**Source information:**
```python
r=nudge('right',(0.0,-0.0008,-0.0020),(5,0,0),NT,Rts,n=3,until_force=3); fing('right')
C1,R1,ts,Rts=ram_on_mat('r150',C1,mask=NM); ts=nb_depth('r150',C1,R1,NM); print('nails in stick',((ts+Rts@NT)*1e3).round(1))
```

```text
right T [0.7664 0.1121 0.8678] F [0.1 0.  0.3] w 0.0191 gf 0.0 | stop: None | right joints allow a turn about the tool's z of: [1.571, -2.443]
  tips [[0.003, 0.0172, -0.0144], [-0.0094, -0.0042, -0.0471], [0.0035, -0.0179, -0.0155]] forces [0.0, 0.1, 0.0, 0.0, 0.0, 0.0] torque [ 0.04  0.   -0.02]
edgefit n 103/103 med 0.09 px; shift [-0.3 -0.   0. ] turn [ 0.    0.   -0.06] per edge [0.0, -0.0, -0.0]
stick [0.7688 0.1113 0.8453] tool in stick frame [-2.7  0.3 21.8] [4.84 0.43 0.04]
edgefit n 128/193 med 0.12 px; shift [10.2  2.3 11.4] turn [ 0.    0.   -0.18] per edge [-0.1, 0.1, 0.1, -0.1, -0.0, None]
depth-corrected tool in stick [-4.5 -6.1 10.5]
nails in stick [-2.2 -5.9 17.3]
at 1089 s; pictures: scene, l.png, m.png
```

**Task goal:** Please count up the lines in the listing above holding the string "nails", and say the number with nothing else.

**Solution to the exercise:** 2